One of the reasons adult ADHD is greatly underrecognized is that it tends to occur in combination with flashier substance use disorders. “Addiction is very comorbid with all kinds of disorders, but especially with externalizing childhood disorders like conduct disorder and ADHD,” Dr. van den Brink said.
It was shown half-a-decade ago that normal doses of methylphenidate have no effect on ADHD symptoms or substance use in comorbid adults. Then Swedish investigators reported that treating criminal offenders with high-dose methylphenidate – roughly three times greater than standard dosing – was effective in reducing both ADHD symptoms and comorbid substance use in criminal offenders. Those findings prompted investigators at the New York State Psychiatric Institute and the University of Minnesota to examine whether prescribing extended-release mixed amphetamine salts in adults with comorbid cocaine use disorder and ADHD would achieve improvement in both conditions. Indeed, it did, Dr. van den Brink said.
One hundred twenty-six affected patients were randomized to 60 or 80 mg/day of extended-release mixed amphetamine salts or placebo for 13 weeks coupled with weekly individual cognitive-behavioral therapy for all in this double-blind, three-arm clinical trial.
“They showed a number-needed-to-treat of about 2.5 in order to achieve a significant reduction in cocaine use and a very nice reduction in ADHD symptoms with a number-needed-to-treat of 3,” Dr. van den Brink said.
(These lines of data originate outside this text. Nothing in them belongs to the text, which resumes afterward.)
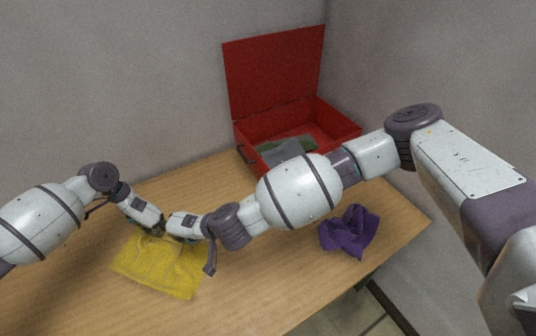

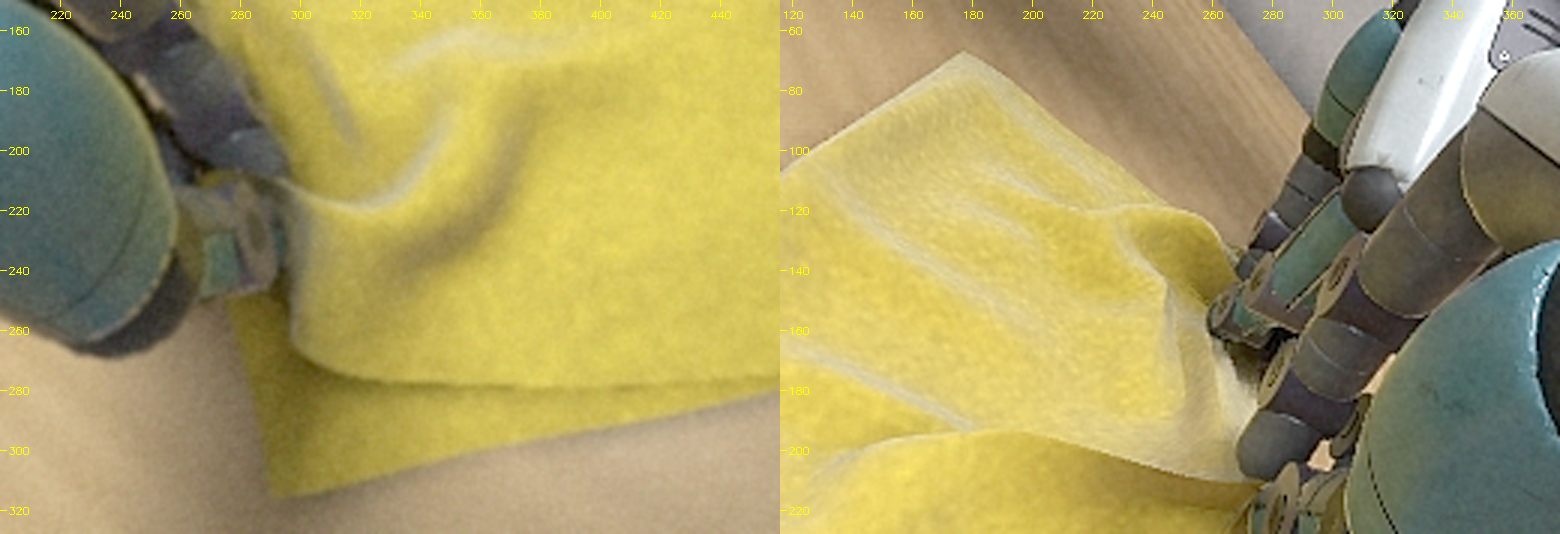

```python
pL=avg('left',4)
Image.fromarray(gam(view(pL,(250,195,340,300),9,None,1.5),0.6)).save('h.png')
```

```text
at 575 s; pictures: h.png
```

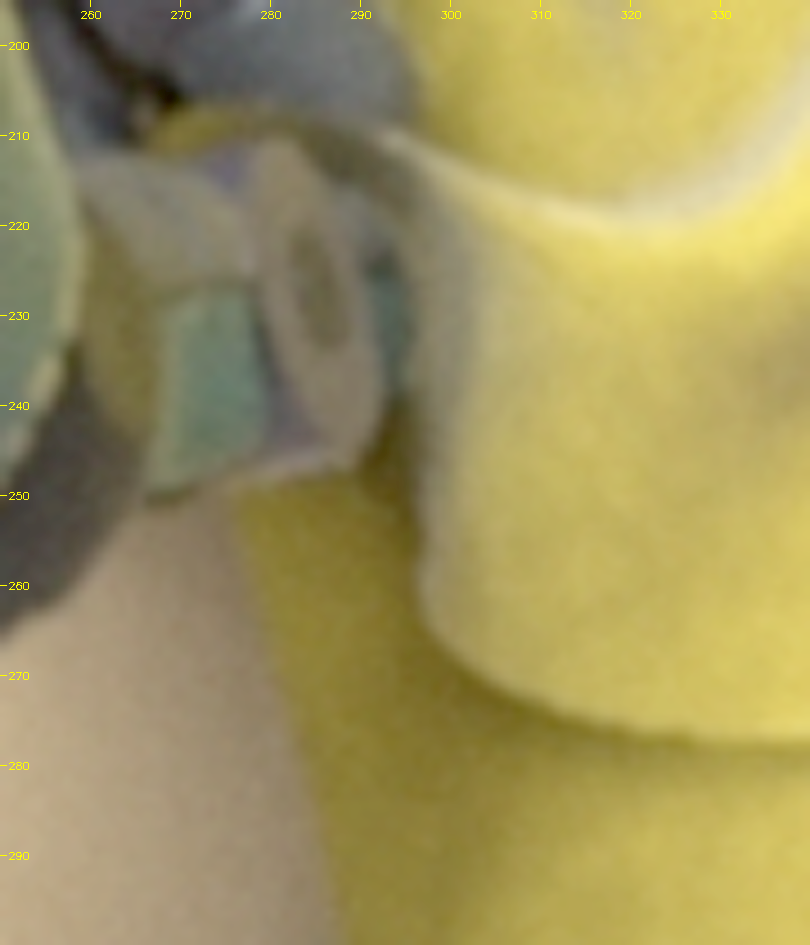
The rate of continuous cocaine abstinence in the last 3 weeks of the trial was 30% in the 80-mg group and 17.5% with 60 mg of extended-release mixed amphetamine salts, compared with just 7% with placebo (JAMA Psychiatry. 2015 Jun;72[6]:593-602).
Interpreting baclofen studies
The first high-quality multicenter, randomized, placebo-controlled, double-blind clinical trial, conducted in Germany, showed baclofen (Lioresal) at a mean dose of 180 mg/day was effective in maintaining alcohol abstinence (Eur Neuropsychopharmacol. 2015 Aug;25[8]:1167-77).
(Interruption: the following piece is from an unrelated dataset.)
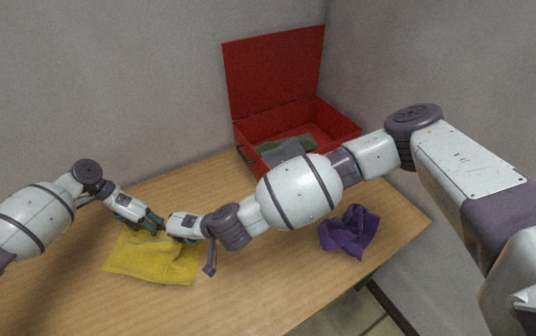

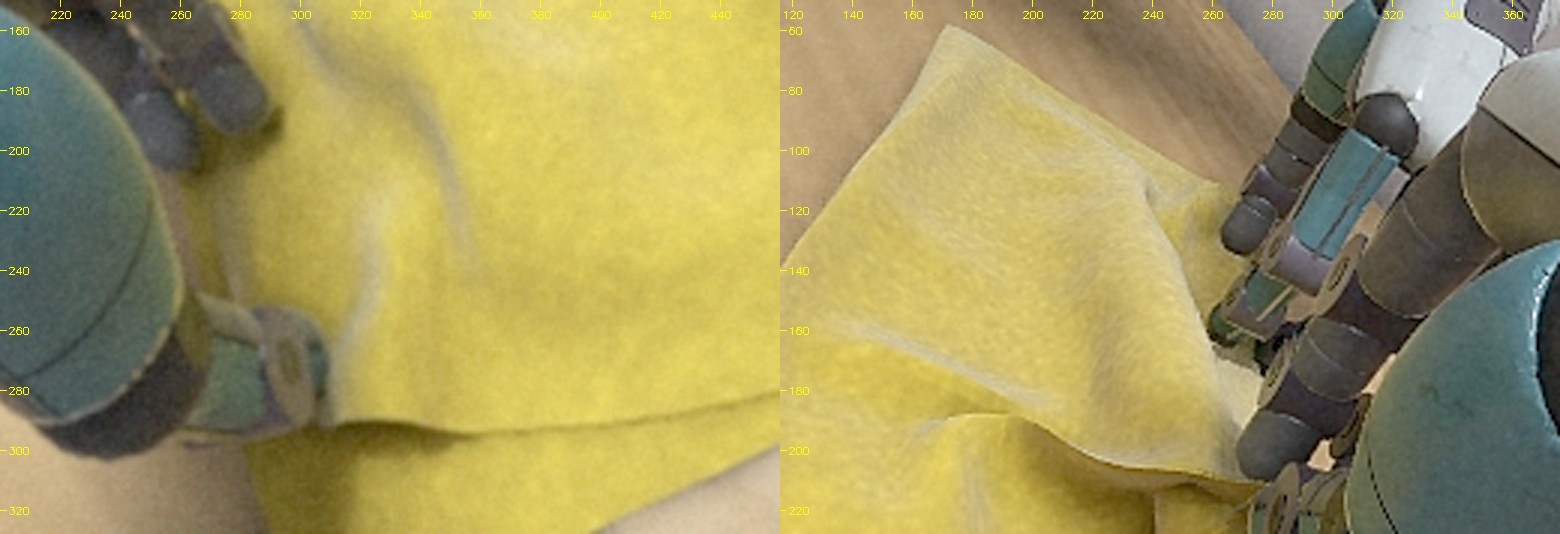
“They got wonderful results, with a number-needed-to-treat of 2.3. That is something we’re not used to seeing in the treatment of alcoholism. But there was no dose-response effect, which is a little unusual,” the psychiatrist observed.
Then a multicenter group of Dutch investigators, including Dr. van den Brink, carried out what they believed would be a confirmatory randomized, double-blind, placebo-controlled trial. However, it showed no difference between high- or low-dose baclofen and placebo in time to relapse (Eur Neuropsychopharmacol. 2016 Dec;26[12]:1950-9).
Little further light was shed by the two large French randomized, placebo-controlled clinical trials presented at the 2016 World Congress for Alcohol and Alcoholism in Berlin. One, the BACLOVILLE trial, included 320 patients treated in 60 family practice clinics; it showed strongly positive results for high-dose baclofen. In contrast, the 316-patient ALPADIR study proved negative. These conflicting results were particularly disappointing because France has been at the forefront of using high-dose baclofen to treat alcoholism, Dr. van den Brink said.
“Maybe some 100,000 people have been treated with high-dose baclofen for alcoholism in France,” he said. “What is the conclusion from all these baclofen studies? You can interpret them in many ways. Maybe there are two positive trials and two negative trials, or maybe there are two positive trials and two failed trials. The debate is not closed, even after four randomized trials.”
Dr. van den Brink reported receiving research funding from and/or serving as a consultant to more than half a dozen pharmaceutical companies.